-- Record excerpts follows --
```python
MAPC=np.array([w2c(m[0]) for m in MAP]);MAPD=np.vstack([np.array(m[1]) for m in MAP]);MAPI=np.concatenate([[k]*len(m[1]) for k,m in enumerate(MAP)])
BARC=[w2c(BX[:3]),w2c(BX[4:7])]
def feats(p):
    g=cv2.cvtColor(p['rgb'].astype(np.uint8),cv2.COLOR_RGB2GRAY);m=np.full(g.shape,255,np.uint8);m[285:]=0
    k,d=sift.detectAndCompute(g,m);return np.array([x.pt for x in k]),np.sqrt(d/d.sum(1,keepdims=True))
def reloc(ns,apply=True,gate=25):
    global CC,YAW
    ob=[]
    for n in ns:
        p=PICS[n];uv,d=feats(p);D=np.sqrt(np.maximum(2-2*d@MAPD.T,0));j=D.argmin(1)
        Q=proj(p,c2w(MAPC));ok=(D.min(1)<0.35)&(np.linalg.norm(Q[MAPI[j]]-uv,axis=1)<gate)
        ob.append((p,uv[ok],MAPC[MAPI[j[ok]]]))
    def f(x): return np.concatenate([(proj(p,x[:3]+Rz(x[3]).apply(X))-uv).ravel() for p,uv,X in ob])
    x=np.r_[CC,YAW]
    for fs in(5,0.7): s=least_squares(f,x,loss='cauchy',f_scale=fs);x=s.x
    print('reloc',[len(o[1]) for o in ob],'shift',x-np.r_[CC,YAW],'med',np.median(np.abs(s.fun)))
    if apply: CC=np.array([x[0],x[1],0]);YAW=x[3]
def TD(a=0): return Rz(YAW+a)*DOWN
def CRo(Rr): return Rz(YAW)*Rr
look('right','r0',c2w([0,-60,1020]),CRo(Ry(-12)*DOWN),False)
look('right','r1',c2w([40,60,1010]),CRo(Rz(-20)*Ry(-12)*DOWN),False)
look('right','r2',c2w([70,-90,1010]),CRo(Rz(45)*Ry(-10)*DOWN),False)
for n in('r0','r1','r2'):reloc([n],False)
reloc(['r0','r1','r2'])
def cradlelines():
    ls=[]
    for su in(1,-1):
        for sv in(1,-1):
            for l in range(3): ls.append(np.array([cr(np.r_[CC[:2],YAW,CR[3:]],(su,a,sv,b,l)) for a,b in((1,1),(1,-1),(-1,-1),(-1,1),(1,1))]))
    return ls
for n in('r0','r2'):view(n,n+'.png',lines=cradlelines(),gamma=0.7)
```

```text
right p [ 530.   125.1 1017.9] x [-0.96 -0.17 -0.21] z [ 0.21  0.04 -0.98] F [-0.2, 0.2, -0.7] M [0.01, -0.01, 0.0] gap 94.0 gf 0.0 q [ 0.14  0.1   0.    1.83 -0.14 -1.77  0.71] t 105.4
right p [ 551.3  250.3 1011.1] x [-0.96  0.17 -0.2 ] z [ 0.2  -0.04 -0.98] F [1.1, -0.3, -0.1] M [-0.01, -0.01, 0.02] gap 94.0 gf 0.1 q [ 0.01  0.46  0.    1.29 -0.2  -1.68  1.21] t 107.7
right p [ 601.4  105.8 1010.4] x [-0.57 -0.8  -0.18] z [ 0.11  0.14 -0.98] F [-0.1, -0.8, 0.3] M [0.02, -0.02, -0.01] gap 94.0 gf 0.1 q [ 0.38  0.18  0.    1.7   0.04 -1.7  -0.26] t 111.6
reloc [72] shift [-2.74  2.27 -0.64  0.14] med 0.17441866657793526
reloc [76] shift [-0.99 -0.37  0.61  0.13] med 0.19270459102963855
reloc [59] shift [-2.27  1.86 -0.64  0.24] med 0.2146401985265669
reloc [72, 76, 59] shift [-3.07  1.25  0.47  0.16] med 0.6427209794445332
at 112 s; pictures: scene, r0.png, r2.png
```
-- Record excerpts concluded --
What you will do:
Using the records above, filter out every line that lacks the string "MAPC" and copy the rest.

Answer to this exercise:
MAPC=np.array([w2c(m[0]) for m in MAP]);MAPD=np.vstack([np.array(m[1]) for m in MAP]);MAPI=np.concatenate([[k]*len(m[1]) for k,m in enumerate(MAP)])
        Q=proj(p,c2w(MAPC));ok=(D.min(1)<0.35)&(np.linalg.norm(Q[MAPI[j]]-uv,axis=1)<gate)
        ob.append((p,uv[ok],MAPC[MAPI[j[ok]]]))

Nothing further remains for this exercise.